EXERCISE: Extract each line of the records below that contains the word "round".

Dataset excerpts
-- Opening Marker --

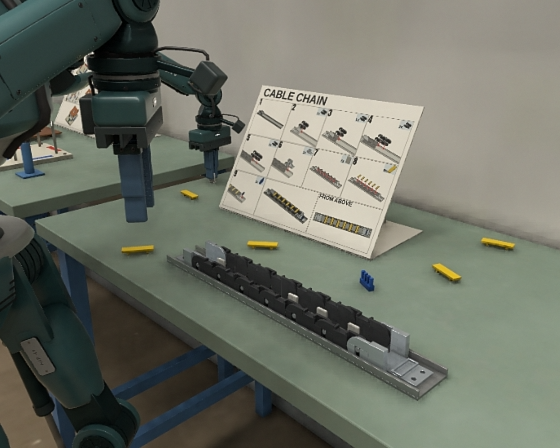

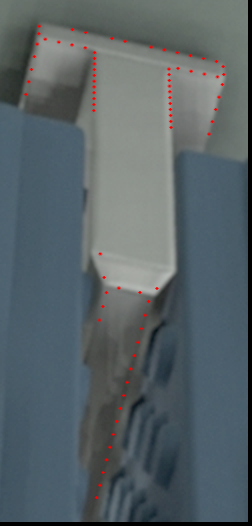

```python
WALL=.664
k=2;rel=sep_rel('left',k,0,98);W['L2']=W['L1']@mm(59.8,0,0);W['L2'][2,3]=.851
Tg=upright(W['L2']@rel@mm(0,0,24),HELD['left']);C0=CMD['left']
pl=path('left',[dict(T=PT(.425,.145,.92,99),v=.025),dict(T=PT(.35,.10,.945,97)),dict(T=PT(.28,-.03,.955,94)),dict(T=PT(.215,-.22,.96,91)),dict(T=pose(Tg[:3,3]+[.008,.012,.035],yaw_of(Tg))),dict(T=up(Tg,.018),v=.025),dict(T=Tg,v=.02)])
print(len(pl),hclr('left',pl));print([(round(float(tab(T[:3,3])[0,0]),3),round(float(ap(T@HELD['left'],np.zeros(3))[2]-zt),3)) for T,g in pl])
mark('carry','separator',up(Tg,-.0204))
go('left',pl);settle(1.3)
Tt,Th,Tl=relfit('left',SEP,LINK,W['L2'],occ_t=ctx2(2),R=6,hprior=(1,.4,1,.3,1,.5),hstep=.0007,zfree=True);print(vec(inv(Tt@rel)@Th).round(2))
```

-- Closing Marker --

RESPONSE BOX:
print(len(pl),hclr('left',pl));print([(round(float(tab(T[:3,3])[0,0]),3),round(float(ap(T@HELD['left'],np.zeros(3))[2]-zt),3)) for T,g in pl])
Tt,Th,Tl=relfit('left',SEP,LINK,W['L2'],occ_t=ctx2(2),R=6,hprior=(1,.4,1,.3,1,.5),hstep=.0007,zfree=True);print(vec(inv(Tt@rel)@Th).round(2))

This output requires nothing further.